I've posted my story in the past but that was like ten weeks ago at this point back in May so it's long buried I guess.

Basically I became critically ill with covid and got viral pneumonia and severe ARDS because I am over 50 and had the flu in February too so my immune system was already very weakened. I refused to go to hospital because at that time I felt they had nothing better than ventilators and didn't want to go on one for likely death in a few weeks.

My lungs had gotten so bad and spo2 so low that I needed a high volume oxygen machine 24/7 and was not even able to sleep more than an hour at a time. Then I came across studies on ivermectin and got an old doctor to look at them and prescribe it off label. It did take three rounds over three weeks because I was so severely ill but each dose clearly pulled me back from death's door along with dexamethasone which was added later to deal with the aftermath of inflammation.

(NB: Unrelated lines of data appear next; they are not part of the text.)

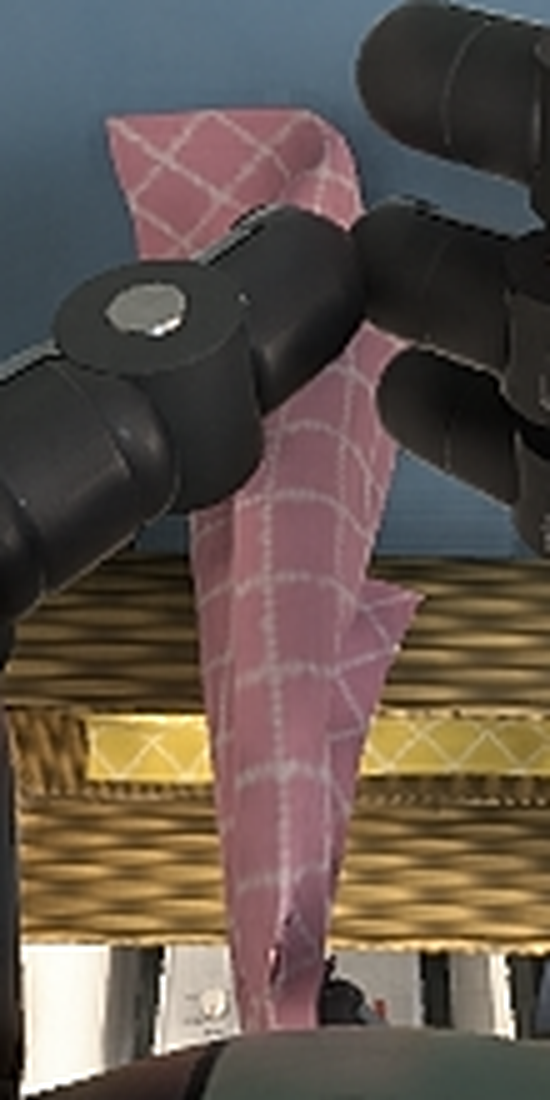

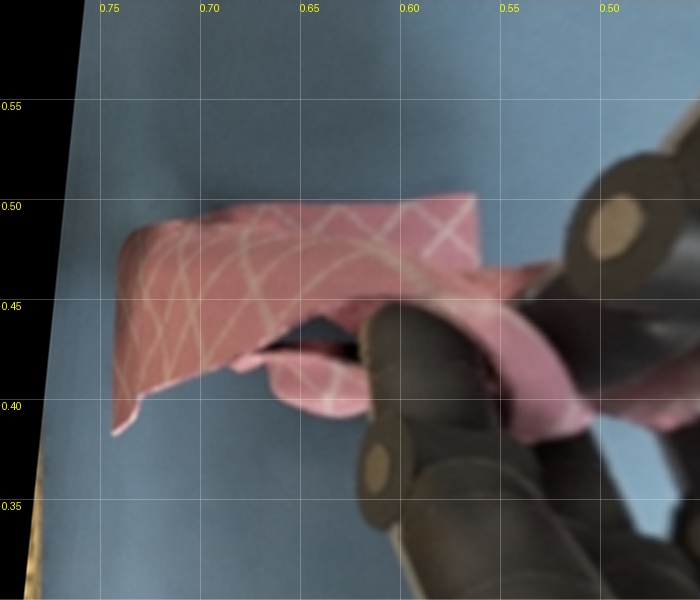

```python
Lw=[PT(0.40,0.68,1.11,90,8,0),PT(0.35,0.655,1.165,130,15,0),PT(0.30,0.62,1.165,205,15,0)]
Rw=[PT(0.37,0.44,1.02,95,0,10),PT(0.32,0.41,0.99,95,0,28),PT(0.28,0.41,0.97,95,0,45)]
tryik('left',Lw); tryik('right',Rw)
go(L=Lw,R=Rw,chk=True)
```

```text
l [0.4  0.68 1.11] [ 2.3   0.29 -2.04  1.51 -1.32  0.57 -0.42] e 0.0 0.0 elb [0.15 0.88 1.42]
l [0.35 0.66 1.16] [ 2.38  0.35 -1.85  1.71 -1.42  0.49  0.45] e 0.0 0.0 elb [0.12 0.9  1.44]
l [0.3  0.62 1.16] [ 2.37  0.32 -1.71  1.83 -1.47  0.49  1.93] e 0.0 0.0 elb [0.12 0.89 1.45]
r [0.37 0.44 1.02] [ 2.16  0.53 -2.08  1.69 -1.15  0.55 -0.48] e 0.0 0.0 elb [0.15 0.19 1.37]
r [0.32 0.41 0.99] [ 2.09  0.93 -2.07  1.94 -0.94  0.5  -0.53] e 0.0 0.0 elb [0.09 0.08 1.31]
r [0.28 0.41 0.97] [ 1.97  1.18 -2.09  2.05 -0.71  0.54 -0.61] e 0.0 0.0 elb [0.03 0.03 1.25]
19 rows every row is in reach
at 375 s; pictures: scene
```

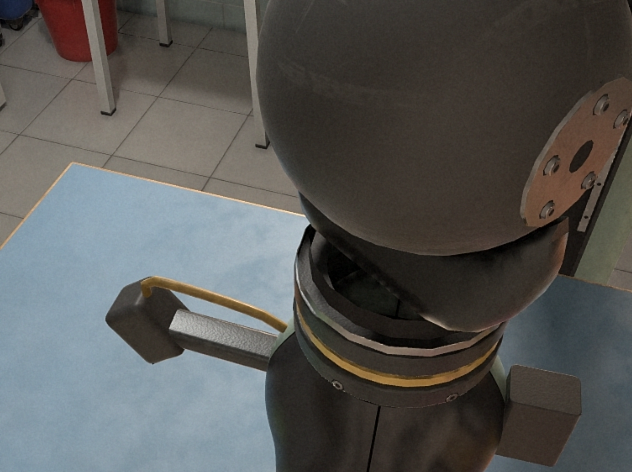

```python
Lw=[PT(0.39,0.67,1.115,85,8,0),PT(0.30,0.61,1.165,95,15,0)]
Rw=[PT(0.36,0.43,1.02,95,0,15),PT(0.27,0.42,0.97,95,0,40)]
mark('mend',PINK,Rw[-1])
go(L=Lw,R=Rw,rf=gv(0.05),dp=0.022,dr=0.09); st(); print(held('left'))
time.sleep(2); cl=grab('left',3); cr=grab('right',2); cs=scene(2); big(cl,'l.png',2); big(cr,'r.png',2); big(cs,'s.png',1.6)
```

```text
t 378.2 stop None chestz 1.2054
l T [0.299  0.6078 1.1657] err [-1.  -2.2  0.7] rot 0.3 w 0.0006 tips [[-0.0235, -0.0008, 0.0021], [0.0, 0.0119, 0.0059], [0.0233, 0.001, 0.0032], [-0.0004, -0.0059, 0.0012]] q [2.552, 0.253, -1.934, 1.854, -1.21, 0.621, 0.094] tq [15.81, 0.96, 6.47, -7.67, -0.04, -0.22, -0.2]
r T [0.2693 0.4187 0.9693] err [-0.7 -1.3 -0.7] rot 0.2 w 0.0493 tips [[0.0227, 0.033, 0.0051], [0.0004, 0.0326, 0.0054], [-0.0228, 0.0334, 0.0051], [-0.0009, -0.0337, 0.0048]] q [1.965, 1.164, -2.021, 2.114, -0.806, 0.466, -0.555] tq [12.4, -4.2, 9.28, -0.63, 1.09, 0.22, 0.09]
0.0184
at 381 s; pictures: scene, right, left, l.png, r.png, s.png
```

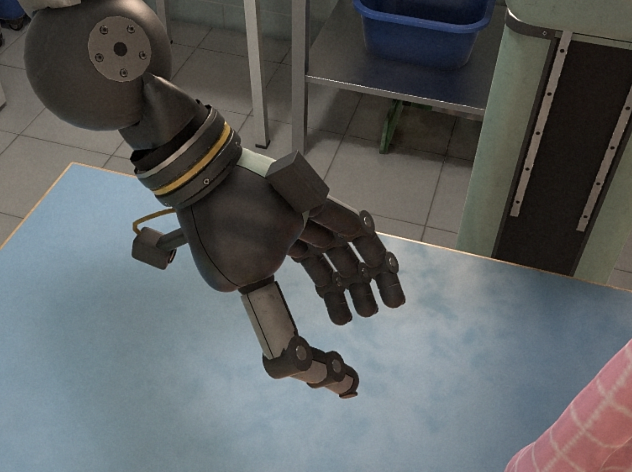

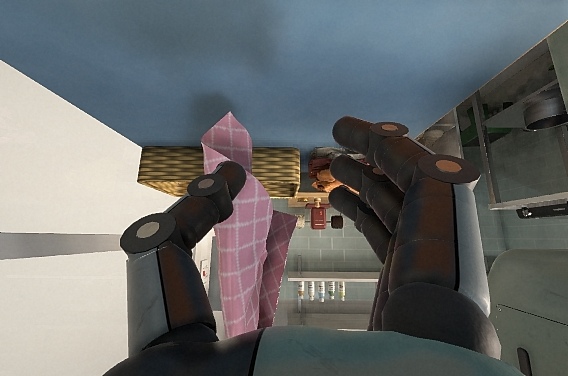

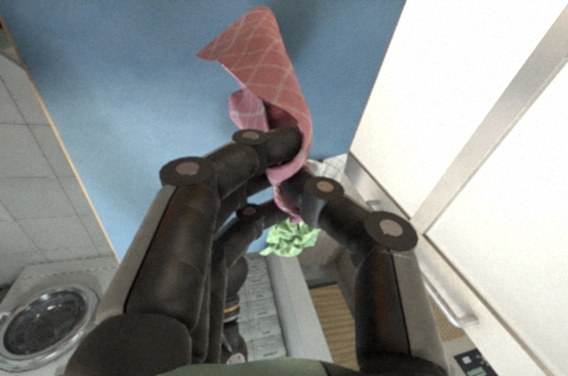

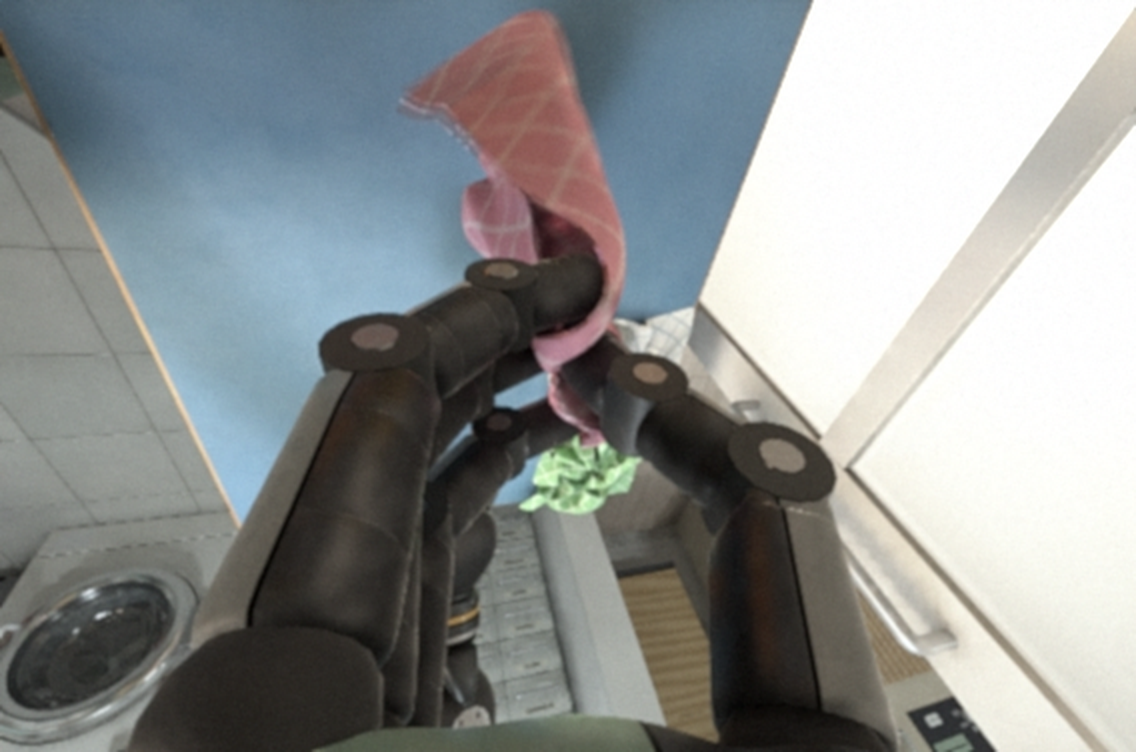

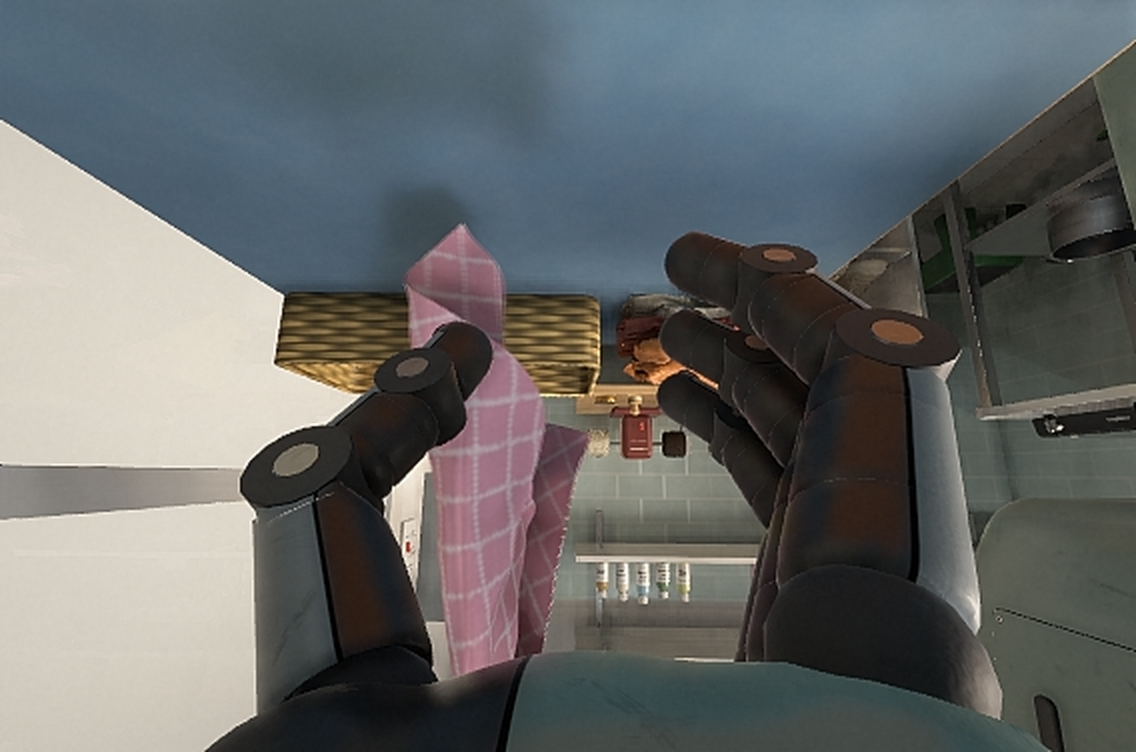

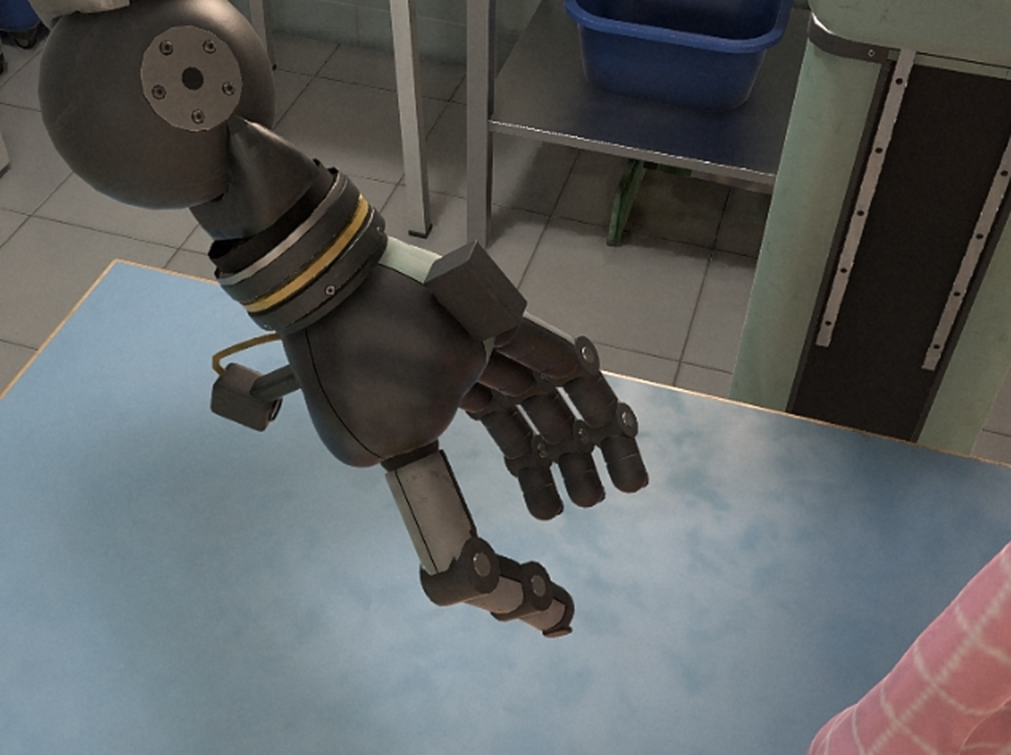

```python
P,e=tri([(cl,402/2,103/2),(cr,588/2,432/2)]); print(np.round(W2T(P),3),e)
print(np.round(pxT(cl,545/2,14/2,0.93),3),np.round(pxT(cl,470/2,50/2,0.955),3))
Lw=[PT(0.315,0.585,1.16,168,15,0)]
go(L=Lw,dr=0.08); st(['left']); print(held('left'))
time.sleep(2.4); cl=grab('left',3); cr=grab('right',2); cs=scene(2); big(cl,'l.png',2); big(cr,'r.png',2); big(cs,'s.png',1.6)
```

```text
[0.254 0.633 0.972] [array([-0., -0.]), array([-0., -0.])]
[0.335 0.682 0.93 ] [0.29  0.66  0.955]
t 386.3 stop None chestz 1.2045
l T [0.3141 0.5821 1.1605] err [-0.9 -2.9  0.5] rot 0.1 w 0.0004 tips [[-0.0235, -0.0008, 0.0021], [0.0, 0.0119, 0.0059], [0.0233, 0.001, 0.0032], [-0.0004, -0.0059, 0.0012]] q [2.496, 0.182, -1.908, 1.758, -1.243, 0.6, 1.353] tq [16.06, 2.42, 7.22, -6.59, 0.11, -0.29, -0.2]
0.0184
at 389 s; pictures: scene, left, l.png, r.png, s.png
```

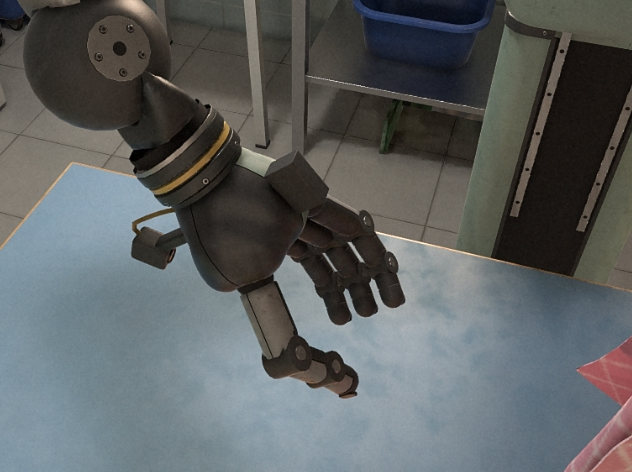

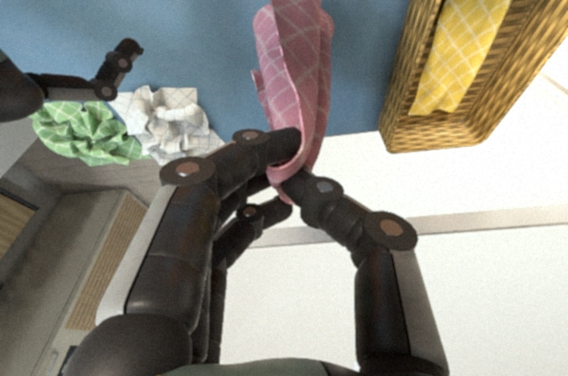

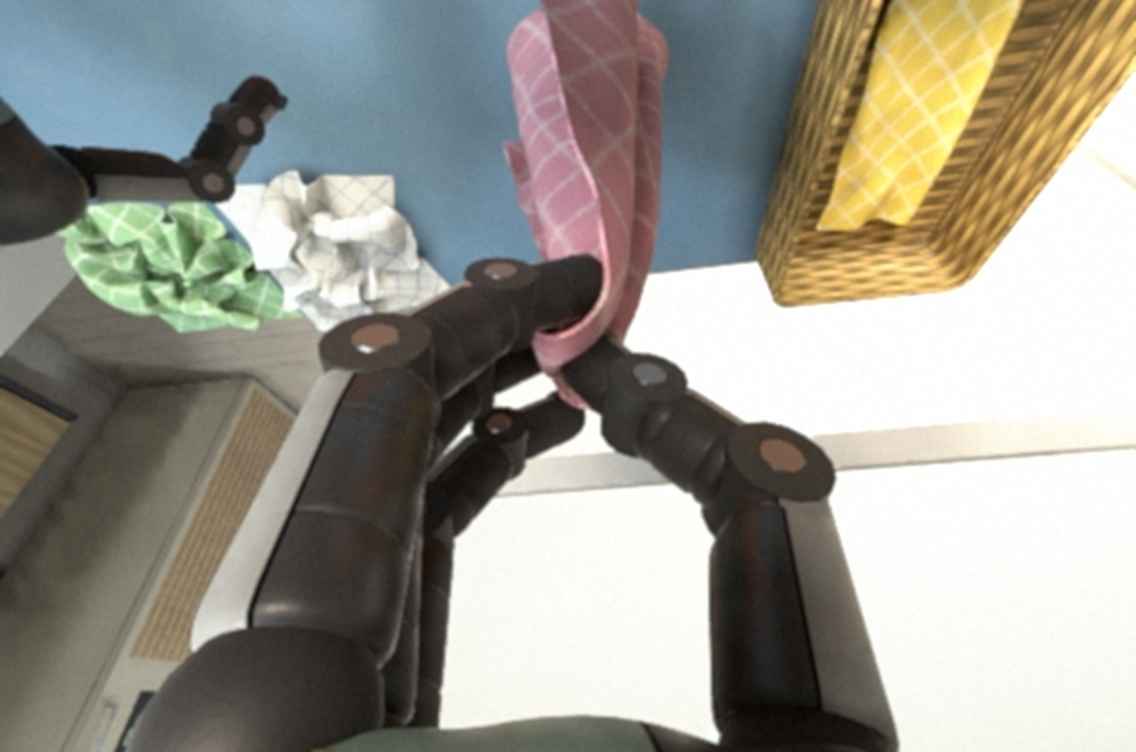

IMHO I believe if 3-4 days are taken early on in the first or second week people would never even get to the bad stages of covid, certainly not pneumonia.

The mistake I believe in many of these studies is it's done as a one-day, one-shot dose which is not enough because while it's antiviral, it's not a specifically targeted antiviral and takes time to reduce the virus enough for the body to overcome it. The half-life is only 18 hours so a single dose is basically out of your system in 24-48 hours and that's not enough time.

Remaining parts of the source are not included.